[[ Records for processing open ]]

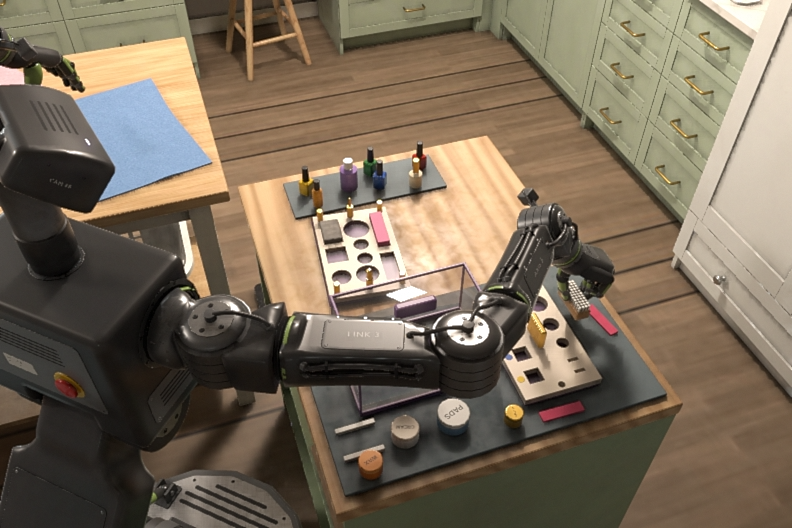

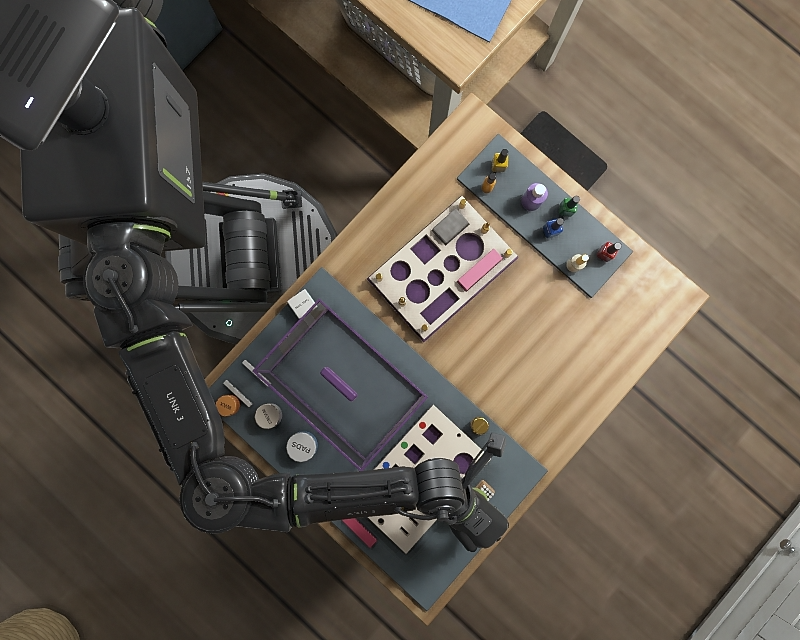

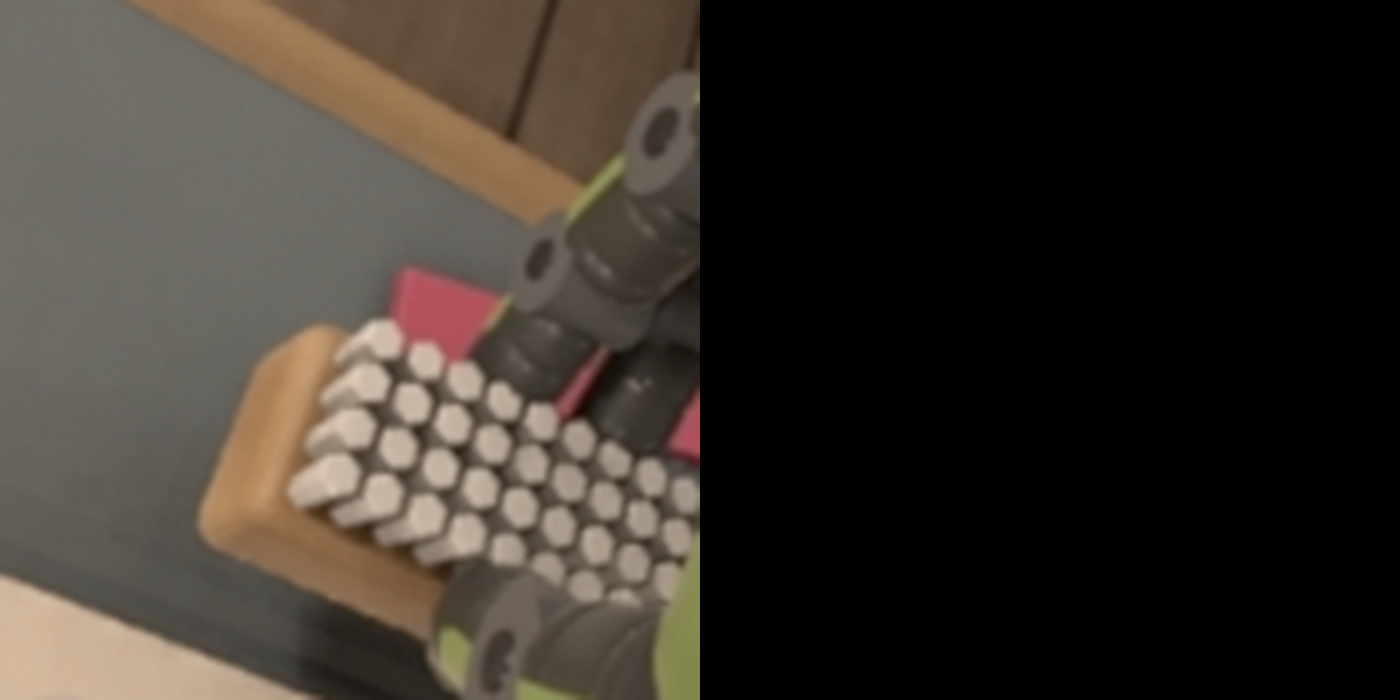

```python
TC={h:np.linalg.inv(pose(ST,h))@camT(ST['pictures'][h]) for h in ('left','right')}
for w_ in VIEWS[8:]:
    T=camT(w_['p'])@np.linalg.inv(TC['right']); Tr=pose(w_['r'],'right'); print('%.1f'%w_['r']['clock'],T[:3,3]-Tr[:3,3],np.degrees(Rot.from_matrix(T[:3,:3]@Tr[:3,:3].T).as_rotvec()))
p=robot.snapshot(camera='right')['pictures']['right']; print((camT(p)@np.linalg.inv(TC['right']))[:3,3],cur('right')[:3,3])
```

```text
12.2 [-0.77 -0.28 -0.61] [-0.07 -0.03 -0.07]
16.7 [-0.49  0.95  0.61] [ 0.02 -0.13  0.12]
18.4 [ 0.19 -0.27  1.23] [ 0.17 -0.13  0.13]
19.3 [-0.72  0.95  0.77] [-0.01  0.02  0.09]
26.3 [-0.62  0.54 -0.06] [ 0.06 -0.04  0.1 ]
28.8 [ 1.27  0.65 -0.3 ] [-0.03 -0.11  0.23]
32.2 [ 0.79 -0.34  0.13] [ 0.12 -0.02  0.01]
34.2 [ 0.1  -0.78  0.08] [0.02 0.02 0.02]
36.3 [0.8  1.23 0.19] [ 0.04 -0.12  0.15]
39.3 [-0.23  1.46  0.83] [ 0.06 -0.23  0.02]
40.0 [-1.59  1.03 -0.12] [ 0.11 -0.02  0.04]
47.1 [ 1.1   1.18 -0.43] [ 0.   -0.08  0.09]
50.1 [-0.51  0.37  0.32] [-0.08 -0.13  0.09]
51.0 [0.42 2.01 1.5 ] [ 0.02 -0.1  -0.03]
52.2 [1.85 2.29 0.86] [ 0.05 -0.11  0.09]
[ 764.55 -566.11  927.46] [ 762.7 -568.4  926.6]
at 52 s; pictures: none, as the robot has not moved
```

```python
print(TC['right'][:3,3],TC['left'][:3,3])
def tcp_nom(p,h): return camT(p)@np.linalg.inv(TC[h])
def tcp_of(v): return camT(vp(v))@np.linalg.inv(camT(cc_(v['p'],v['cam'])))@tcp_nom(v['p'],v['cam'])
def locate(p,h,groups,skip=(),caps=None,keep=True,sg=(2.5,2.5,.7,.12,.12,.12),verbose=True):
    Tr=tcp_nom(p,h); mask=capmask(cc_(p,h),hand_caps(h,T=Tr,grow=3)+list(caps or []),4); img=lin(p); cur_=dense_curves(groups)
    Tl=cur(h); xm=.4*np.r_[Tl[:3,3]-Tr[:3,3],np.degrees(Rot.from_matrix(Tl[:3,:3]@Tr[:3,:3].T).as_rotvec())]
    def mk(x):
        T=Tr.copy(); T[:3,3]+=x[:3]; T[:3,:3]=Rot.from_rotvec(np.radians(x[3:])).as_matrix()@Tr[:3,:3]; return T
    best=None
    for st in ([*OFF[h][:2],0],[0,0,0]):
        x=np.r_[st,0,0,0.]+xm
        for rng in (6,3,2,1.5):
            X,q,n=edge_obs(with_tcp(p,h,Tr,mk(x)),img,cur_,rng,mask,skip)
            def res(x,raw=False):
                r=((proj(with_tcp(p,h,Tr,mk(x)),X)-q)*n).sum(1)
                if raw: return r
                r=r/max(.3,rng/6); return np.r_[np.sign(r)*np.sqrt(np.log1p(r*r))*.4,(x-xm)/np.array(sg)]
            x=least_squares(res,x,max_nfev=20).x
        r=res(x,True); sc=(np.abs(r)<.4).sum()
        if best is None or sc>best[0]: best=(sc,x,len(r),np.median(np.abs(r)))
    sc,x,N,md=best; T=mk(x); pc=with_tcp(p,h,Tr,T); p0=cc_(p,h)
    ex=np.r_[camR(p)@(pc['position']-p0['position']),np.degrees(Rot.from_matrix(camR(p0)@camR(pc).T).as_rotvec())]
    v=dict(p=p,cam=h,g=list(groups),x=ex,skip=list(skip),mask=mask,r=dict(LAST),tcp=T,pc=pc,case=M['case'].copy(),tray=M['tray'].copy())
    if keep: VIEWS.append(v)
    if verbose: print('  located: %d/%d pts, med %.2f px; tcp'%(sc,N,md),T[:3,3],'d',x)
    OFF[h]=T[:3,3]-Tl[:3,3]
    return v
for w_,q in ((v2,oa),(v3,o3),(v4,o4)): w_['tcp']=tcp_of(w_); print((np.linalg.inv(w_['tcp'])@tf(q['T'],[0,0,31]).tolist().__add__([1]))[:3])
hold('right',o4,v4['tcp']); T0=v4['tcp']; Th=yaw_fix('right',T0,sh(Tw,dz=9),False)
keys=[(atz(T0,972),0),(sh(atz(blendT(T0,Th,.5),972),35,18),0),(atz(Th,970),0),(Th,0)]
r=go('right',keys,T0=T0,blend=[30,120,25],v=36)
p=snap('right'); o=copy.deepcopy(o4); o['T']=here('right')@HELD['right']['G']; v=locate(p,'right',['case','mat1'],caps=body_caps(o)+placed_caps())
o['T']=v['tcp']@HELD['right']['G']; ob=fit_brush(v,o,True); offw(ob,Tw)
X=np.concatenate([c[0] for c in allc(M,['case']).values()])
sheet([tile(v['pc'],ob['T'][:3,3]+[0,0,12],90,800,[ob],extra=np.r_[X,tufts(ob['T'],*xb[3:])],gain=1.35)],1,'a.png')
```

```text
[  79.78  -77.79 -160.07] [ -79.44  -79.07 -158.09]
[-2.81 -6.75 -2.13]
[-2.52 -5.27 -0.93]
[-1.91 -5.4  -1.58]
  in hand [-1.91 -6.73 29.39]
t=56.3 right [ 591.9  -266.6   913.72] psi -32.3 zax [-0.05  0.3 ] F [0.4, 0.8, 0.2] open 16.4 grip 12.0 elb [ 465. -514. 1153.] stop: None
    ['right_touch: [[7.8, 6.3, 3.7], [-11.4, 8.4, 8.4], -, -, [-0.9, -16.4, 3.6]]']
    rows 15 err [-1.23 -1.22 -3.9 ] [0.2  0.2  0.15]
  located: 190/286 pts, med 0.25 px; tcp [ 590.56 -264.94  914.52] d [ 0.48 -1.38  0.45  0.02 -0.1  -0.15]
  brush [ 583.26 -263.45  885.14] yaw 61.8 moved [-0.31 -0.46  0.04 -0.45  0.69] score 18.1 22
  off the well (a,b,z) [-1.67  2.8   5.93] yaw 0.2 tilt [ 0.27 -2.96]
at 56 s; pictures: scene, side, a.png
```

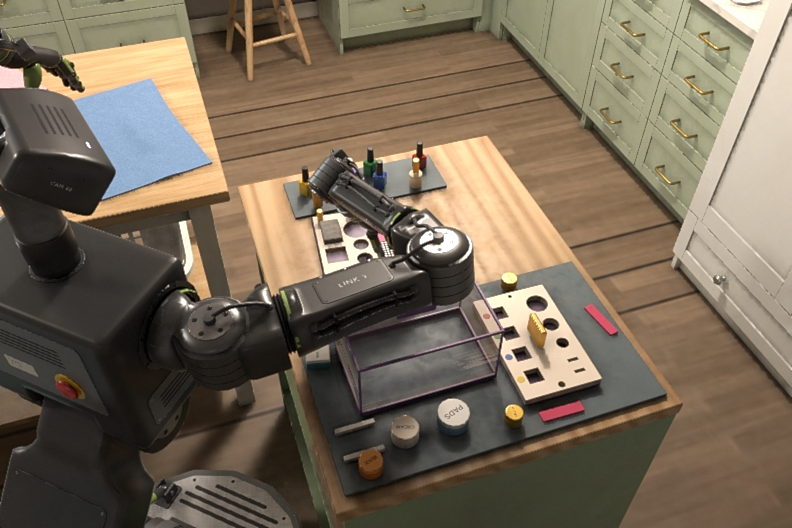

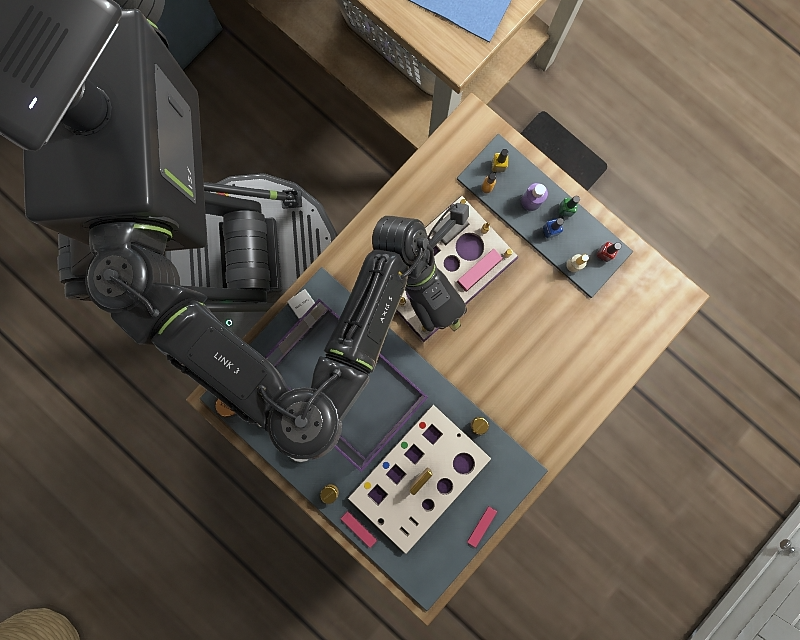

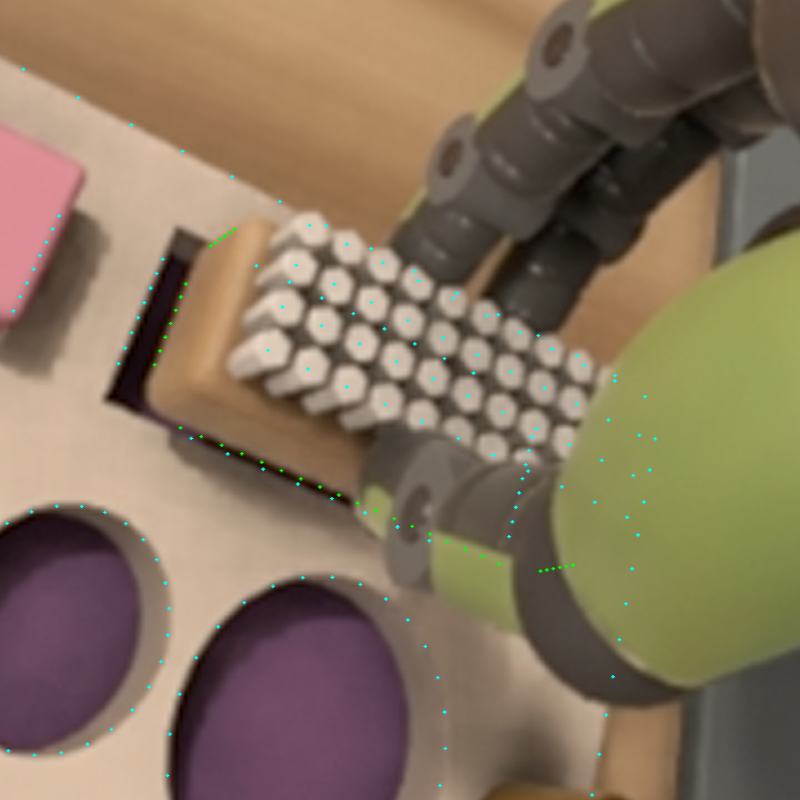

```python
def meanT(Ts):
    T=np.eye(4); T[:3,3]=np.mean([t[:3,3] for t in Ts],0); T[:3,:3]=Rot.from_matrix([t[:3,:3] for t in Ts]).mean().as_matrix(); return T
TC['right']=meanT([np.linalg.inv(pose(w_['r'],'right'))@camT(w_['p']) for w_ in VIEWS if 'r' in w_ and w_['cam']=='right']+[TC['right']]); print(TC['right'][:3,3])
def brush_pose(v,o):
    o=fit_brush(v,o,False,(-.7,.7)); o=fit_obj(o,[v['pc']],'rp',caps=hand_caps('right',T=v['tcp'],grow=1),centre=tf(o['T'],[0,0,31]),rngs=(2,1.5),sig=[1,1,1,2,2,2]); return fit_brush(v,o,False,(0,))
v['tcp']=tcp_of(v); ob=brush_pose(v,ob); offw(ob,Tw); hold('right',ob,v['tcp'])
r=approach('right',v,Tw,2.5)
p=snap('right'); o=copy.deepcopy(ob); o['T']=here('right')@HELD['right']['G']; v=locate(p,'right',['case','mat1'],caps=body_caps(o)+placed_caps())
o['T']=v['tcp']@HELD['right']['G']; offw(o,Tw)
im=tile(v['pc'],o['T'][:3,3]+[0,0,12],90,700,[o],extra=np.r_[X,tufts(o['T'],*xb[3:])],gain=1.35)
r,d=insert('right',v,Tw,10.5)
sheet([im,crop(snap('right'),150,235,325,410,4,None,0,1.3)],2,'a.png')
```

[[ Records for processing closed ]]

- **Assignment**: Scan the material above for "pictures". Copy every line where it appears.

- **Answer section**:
TC={h:np.linalg.inv(pose(ST,h))@camT(ST['pictures'][h]) for h in ('left','right')}
p=robot.snapshot(camera='right')['pictures']['right']; print((camT(p)@np.linalg.inv(TC['right']))[:3,3],cur('right')[:3,3])
at 52 s; pictures: none, as the robot has not moved
at 56 s; pictures: scene, side, a.png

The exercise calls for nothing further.